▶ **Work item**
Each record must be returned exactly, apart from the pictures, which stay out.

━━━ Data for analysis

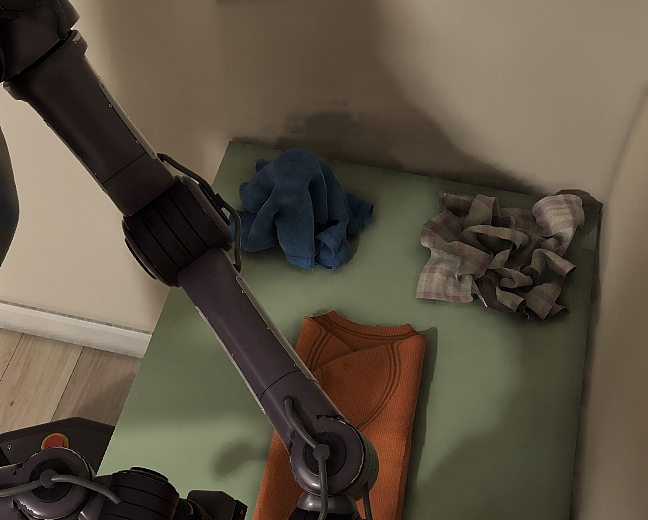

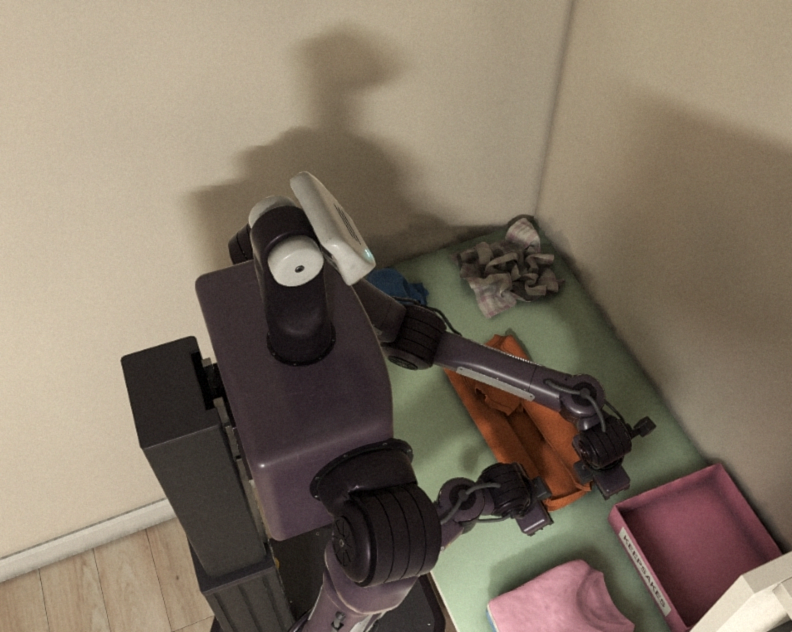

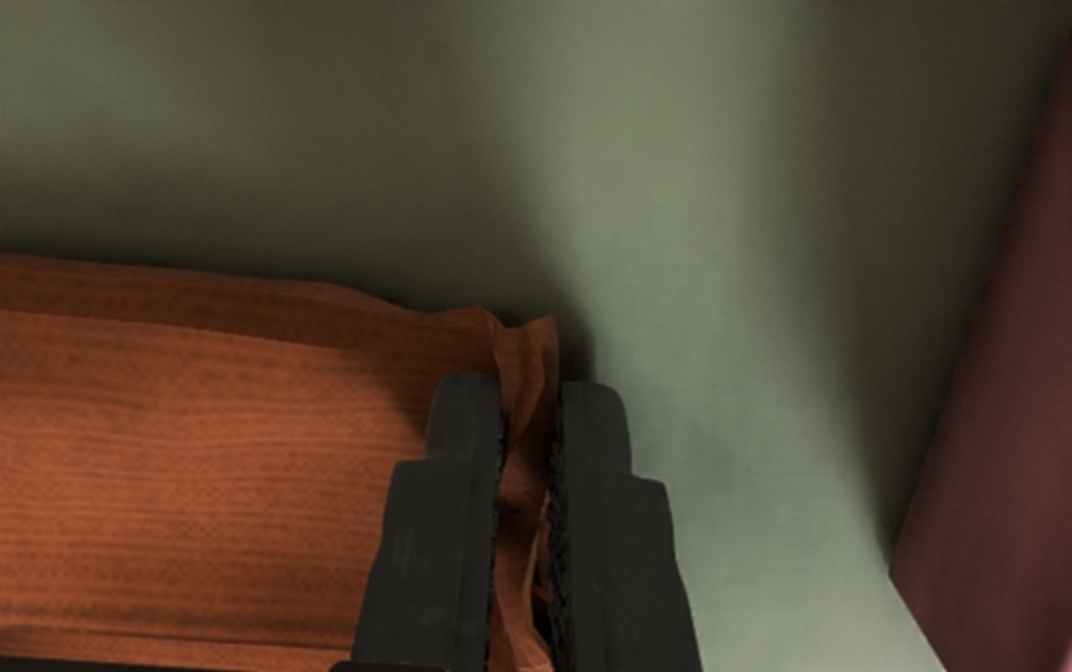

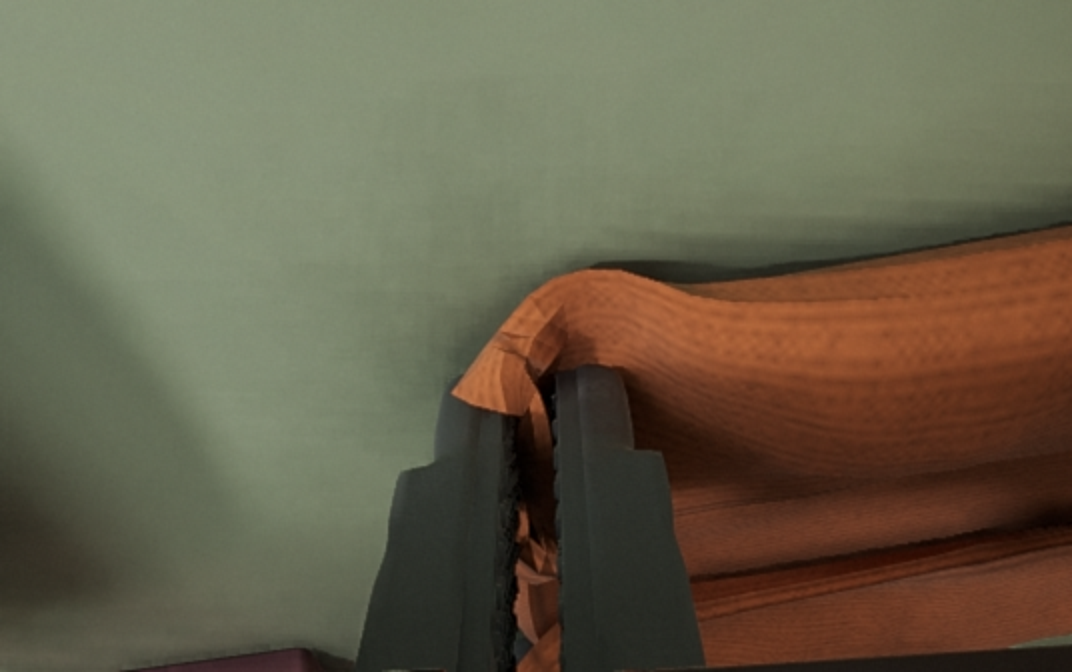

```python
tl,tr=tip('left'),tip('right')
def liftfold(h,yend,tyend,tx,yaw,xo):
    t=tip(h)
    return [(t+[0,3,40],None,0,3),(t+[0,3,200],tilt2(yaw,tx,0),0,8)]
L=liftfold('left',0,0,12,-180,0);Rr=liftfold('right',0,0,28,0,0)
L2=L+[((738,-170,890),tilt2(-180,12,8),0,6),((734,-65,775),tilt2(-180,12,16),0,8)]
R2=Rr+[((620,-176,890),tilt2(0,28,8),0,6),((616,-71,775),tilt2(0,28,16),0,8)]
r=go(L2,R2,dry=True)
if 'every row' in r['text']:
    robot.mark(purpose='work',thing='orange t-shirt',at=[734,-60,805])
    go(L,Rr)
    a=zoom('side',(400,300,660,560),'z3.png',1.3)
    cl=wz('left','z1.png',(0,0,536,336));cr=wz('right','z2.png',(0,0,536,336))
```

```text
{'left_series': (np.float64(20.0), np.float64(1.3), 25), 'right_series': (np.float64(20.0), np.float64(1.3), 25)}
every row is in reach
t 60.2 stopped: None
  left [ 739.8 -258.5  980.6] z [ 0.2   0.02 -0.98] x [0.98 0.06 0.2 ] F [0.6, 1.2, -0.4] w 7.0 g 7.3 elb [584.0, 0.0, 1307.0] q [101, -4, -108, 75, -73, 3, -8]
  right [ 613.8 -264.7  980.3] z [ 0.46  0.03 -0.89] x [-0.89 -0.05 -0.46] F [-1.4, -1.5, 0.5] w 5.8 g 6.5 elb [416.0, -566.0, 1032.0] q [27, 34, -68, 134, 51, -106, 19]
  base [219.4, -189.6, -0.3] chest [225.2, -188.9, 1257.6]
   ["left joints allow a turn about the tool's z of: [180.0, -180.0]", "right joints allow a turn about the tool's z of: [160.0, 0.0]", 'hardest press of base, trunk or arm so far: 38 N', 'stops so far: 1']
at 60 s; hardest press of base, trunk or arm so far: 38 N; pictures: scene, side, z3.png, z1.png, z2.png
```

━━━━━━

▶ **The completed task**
```python
tl,tr=tip('left'),tip('right')
def liftfold(h,yend,tyend,tx,yaw,xo):
    t=tip(h)
    return [(t+[0,3,40],None,0,3),(t+[0,3,200],tilt2(yaw,tx,0),0,8)]
L=liftfold('left',0,0,12,-180,0);Rr=liftfold('right',0,0,28,0,0)
L2=L+[((738,-170,890),tilt2(-180,12,8),0,6),((734,-65,775),tilt2(-180,12,16),0,8)]
R2=Rr+[((620,-176,890),tilt2(0,28,8),0,6),((616,-71,775),tilt2(0,28,16),0,8)]
r=go(L2,R2,dry=True)
if 'every row' in r['text']:
    robot.mark(purpose='work',thing='orange t-shirt',at=[734,-60,805])
    go(L,Rr)
    a=zoom('side',(400,300,660,560),'z3.png',1.3)
    cl=wz('left','z1.png',(0,0,536,336));cr=wz('right','z2.png',(0,0,536,336))
```

```text
{'left_series': (np.float64(20.0), np.float64(1.3), 25), 'right_series': (np.float64(20.0), np.float64(1.3), 25)}
every row is in reach
t 60.2 stopped: None
  left [ 739.8 -258.5  980.6] z [ 0.2   0.02 -0.98] x [0.98 0.06 0.2 ] F [0.6, 1.2, -0.4] w 7.0 g 7.3 elb [584.0, 0.0, 1307.0] q [101, -4, -108, 75, -73, 3, -8]
  right [ 613.8 -264.7  980.3] z [ 0.46  0.03 -0.89] x [-0.89 -0.05 -0.46] F [-1.4, -1.5, 0.5] w 5.8 g 6.5 elb [416.0, -566.0, 1032.0] q [27, 34, -68, 134, 51, -106, 19]
  base [219.4, -189.6, -0.3] chest [225.2, -188.9, 1257.6]
   ["left joints allow a turn about the tool's z of: [180.0, -180.0]", "right joints allow a turn about the tool's z of: [160.0, 0.0]", 'hardest press of base, trunk or arm so far: 38 N', 'stops so far: 1']
at 60 s; hardest press of base, trunk or arm so far: 38 N; pictures: scene, side, z3.png, z1.png, z2.png
```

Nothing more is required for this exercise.